One of Brazil's biggest private creditors is jeopardizing a debt-for-bond swap the government there is arranging with foreign banks and other holders of Brazilian debt.
The Dart family, owners of Dart Container Corp. and one of Brazil's biggest private creditors, said the government had rejected the family's offer to swap the debt it holds for so called C bonds, or uncollateralized Brazilian government bonds. The swap would save Brazil some $200 million of collateral.
Dart's insistence on C bonds may scuttle the swap, to which foreign banks have already agreed. The Dart family did not disclose the size of its holdings but claimed it is now the government's fourth-largest private creditor.

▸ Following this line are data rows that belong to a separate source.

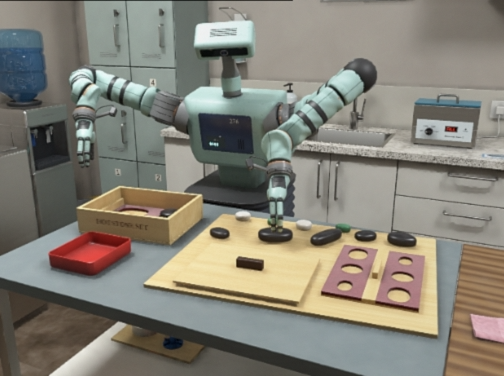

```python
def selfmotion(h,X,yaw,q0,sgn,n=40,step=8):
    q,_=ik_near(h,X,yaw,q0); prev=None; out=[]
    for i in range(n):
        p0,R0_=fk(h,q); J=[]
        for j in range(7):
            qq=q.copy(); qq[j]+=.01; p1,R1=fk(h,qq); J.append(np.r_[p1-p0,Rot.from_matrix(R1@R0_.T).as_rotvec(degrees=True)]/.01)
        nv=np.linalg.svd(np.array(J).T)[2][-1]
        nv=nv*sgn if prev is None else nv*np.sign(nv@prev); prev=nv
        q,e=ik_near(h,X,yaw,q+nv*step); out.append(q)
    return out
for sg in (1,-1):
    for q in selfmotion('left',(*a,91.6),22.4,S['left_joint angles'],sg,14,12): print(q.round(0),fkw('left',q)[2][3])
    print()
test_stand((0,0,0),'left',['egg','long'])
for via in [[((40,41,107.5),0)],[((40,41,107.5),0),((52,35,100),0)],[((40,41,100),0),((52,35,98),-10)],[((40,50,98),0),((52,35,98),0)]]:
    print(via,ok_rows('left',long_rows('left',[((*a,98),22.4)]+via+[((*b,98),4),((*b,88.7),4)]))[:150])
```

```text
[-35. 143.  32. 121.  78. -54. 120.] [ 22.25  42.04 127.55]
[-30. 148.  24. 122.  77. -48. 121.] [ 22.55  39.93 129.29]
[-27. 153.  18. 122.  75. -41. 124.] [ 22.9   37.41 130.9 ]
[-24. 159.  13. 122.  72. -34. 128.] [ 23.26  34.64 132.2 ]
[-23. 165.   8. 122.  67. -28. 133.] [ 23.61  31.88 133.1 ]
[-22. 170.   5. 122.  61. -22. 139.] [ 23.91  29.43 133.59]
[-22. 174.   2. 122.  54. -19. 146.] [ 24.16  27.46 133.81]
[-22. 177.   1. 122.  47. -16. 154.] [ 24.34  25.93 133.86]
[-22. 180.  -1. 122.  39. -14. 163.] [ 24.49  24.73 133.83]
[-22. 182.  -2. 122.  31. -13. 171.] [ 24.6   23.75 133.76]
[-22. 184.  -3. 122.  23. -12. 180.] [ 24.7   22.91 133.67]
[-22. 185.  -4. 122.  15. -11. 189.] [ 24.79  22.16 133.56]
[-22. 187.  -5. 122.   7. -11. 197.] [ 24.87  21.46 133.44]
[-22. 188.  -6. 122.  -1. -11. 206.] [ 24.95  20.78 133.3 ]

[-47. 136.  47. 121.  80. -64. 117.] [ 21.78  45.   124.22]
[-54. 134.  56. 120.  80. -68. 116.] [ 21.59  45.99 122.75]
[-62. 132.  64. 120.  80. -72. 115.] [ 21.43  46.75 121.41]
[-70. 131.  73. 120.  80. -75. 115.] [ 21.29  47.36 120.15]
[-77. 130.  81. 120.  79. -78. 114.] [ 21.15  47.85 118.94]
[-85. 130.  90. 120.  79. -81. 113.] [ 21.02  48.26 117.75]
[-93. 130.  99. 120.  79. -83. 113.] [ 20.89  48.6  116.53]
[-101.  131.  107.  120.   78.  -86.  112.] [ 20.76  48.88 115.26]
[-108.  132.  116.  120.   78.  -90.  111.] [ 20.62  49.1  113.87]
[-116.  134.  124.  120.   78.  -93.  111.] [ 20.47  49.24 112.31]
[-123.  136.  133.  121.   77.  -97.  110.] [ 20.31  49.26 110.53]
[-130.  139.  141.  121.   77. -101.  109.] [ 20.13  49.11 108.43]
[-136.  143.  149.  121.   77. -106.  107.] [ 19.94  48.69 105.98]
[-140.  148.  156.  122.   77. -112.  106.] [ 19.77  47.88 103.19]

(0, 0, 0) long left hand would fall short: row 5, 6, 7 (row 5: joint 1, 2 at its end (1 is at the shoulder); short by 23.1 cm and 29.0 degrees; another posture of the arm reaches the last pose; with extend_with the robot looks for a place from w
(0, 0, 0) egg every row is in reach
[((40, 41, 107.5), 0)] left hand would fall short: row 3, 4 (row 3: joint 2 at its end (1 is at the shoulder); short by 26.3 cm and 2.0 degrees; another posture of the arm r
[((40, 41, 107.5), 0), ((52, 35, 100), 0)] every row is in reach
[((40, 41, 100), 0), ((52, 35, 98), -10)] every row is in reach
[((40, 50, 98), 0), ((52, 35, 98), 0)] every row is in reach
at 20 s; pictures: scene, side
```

Banking sources in New York and Sao Paolo estimated that the Dart family has purchased bank loans to Brazil worth between $1.3 billion and $1.5 billion, amounting to some 4% of the debt eligible for exchange under an agreement with banks.
The family is said to have purchased the debt at discounts of 66% to 68% from face value on the secondary trading market as an investment. For the debt-for-bond swap to go through, Brazil needs to obtain the approval from creditors holding 95% of some $34 billion in debt.
|Game of Chicken'
Should any other creditor refuse the options being offered by Brazil, the deal may not work.
Brazilian officials and representatives of the family were unavailable for comment on the stalemate. However, banking sources said the family's unwillingness to accept other types of bonds in a swap for the debt posed a stumbling block.
"It's getting to be the world's biggest game of chicken," remarked one banker.
"In simple terms, you've got a big creditor who wants a better deal than has been accepted by other creditors and is threatening to participate."
Brazil is one of the last big developing countries to swap its bank borrowings for bonds under a program launched three years ago by Nicholas F. Brady, then U.S. Treasury secretary.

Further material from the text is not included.